More than half of all scrap tires were headed to sound end-use markets, the Rubber Manufacturers Association claims in a recent study done by its Scrap Tire Management Council.

The study found that 55.4% of more than 250 million new scrap tires generated each year had markets in 1994. This represents an increase in market applications of 17% from the STMC's 1992 market study. The total markets for scrap tires has risen by 500% from 1990, when the total market for scrap tires consumed 11% of the annually generated scrap tires.

The expanded market study identified and surveyed seven current end user markets including tire-derived fuel (TDF), civil engineering, ground rubber applications, stamped products, agricultural, export and pyrolysis. Of all the markets surveyed, tire-derived fuel continues to be the single largest market with more than 100 million scrap tires being consumed. This rate of use was consistent with the 1992 projections.

Civil engineering applications are another growth market for scrap tire use. The number of scrap tires going to civil engineering nearly doubled over the last two years, from five million to nine million scrap tires. This level exceeded the 1992 projections

The use of ground rubber in rubber modified asphalt is one market segment that did not meet the 1992 projected growth rate. The 1992 projections were based on full implementation of the asphalt rubber mandate in the Intermodal Surface Transportation Efficiency Act of 1991 (ISTEA). To date, ISTEA, which required states to begin using prescribed quantities of rubber modified asphalt in federally assisted highways, has not been implemented. The projected use of rubber modified asphalt was scaled back in STMC's 1994 study due to the likelihood that full implementation of ISTEA will not occur.
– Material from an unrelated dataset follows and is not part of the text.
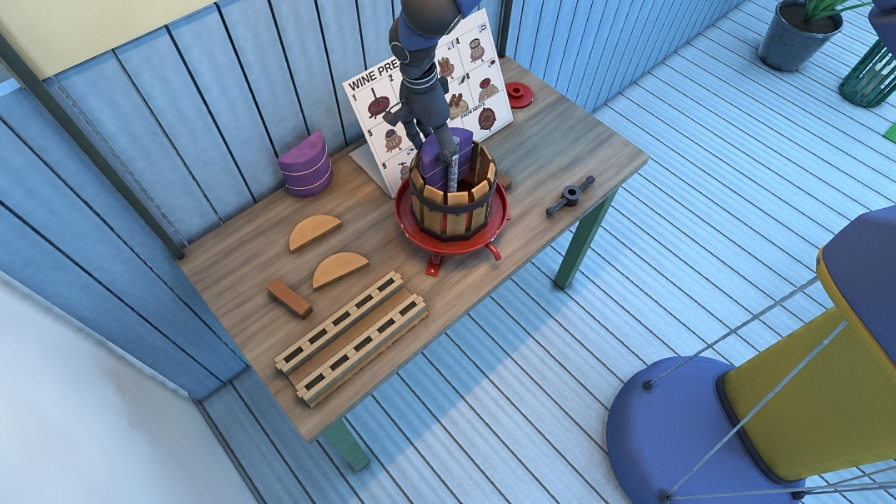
Overall, end users of scrap tire derived products reported that scrap tires provided both economic and engineering benefits. Usually, TDF or scrap tire shreds in civil engineering applications could be obtained at a lower cost than the normal fuel or fill material. On the engineering front, scrap tires regularly provide enhanced characteristics or performance traits. Examples of engineering benefits include, but are not limited to, lower emission levels (for TDF), increased elasticity and crack resistance (in rubber modified asphalt), and providing a lighter-weight material (in civil engineering applications).

"We are certainly pleased to find that the acceptance of scrap tire-generated materials has increased over the past two years," said Michael Blumenthal, executive director of the STMC. While the STMC has achieved its first goal of a 50% market rate, there is still a significant challenge to find markets for the other half of the annual scrap tire flow, Blumenthal added.
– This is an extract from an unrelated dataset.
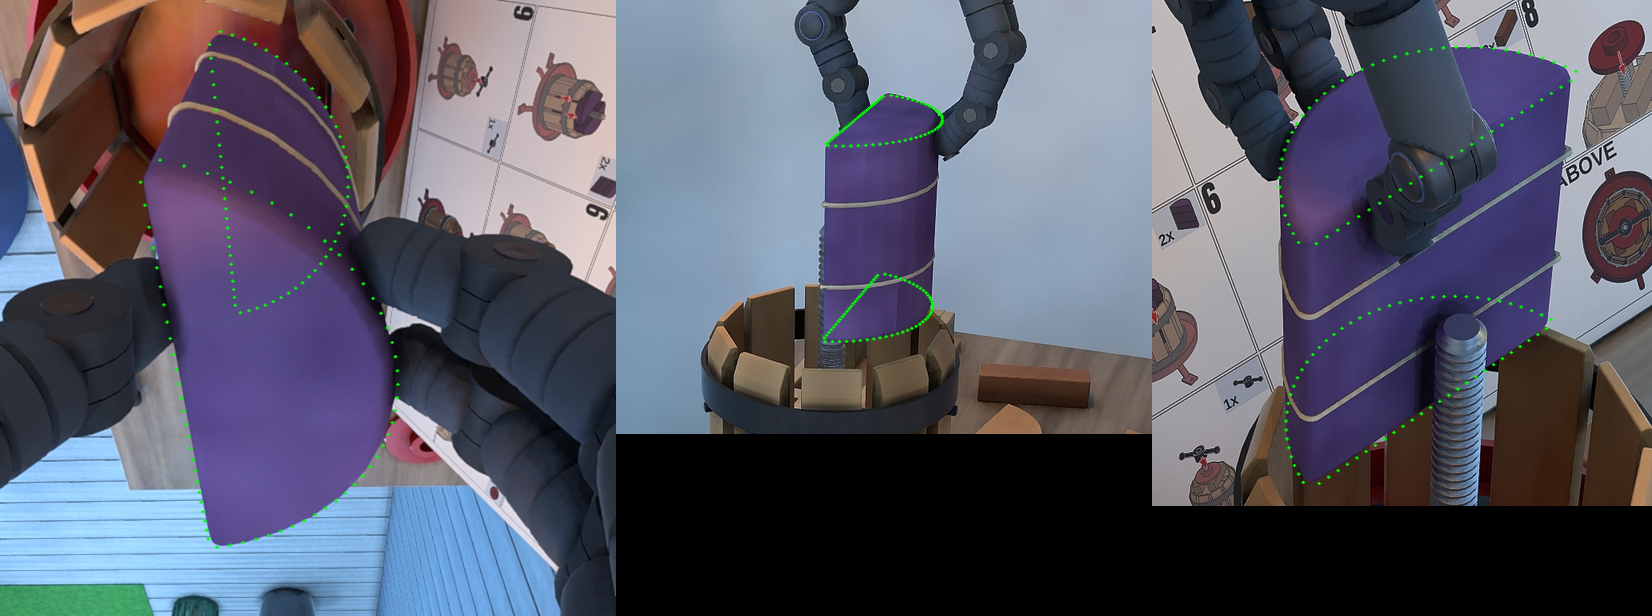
The market study also surveyed potential end-users and state regulatory officials to determine the likely rate of consumption in 1995 and 1996. The survey results suggest that markets for scrap tires could consume some 87% of annually generated scrap tires by the end of 1996. Another feature of the report is an estimate of the volume of stockpiled scrap tires, based on a survey of all 50 states. The survey estimates that there are about 800 million tires in stockpiles, a significantly smaller number than the 2 to 3 billion figure normally accepted.

Tire piles exaggerated?

Scrap tire piles probably hold far fewer than one billion tires, and likely do not exceed 800 million tires, the STMC says in this report.

Findings indicate that the inventory of above ground stockpiles of scrap tires does not exceed 800 million scrap tires. Earlier studies, including a 1991 EPA scrap tire market survey, estimated 2-3 billion scrap tires in above ground stockpiles. The STMC's report is based on a survey of all 50 states and is the first attempt to clearly identify stock pile size. The results could have a significant impact on state and federal solid waste planners and policy makers dealing with scrap tire issues.
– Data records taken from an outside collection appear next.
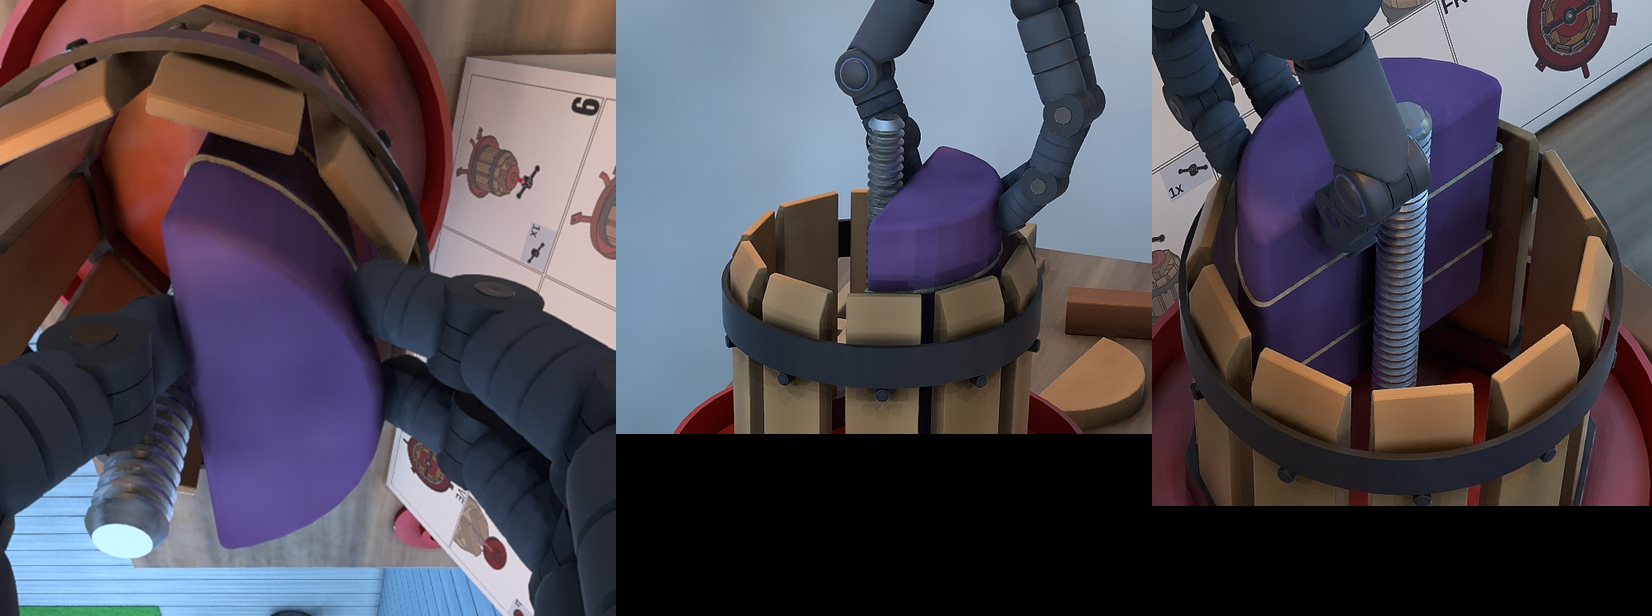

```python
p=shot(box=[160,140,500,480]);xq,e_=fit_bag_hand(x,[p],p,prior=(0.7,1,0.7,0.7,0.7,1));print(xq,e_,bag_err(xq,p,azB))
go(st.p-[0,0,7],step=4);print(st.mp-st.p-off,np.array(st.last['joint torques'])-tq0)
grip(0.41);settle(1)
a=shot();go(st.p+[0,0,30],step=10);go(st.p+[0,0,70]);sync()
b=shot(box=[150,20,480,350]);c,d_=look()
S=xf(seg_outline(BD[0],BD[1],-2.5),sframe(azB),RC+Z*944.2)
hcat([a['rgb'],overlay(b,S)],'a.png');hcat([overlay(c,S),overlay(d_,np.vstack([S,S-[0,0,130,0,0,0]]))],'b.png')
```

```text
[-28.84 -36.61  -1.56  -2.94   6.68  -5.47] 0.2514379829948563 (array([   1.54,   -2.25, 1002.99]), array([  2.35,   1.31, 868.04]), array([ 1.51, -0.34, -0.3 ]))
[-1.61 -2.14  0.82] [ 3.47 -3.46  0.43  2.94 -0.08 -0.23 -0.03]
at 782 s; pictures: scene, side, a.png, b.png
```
"This new information should reduce some of the anxiety normally associated with consideration of scrap tire-related issues. In addition, it should help reduce some of the rhetoric used to promote dubious scrap tire management schemes," stated John Serumgard, chairman of the STMC. "We do recognize that there still is a substantial volume of stockpiled tires, and any tire stockpile could present a major problem to the local community. However, the more realistic stockpile figures should help put the scrap tire issue in better perspective," Serumgard said.

While all states did not have stockpile data available, the survey results indicated that most states have around three stockpiled tires per capita. There were several notable exceptions, including Minnesota and Oregon, the first two states to implement scrap fire legislation had far fewer stockpiled tires per capita. Minnesota should have their entire inventory abated by 1996. There were also several states which exceeded the 3:1 ratio, including Texas, Maine, Rhode Island and Ohio. Ohio and Rhode Island each have one extremely large pile, while Texas and Maine have many large piles throughout their respective states.

The earlier estimates were likely overstated for several reasons, including basic overestimation of pile numbers and size, continued land disposal, and aggressive abatement programs.

Copies of the study can be obtained from the Scrap Tire Management Council, 1400 K Street, NW, Suite 900, Washington D.C., 20005 for $15.

Tire shipments to increase

Domestic shipments of passenger and light truck tires in 1995 are expected to surpass the levels posted in 1994, according to the Tire Market Analysis Committee (TMAC) of the RMA. The committee predicts growth in these markets to continue in 1996 due to the continuing expansion of the overall U.S. economy.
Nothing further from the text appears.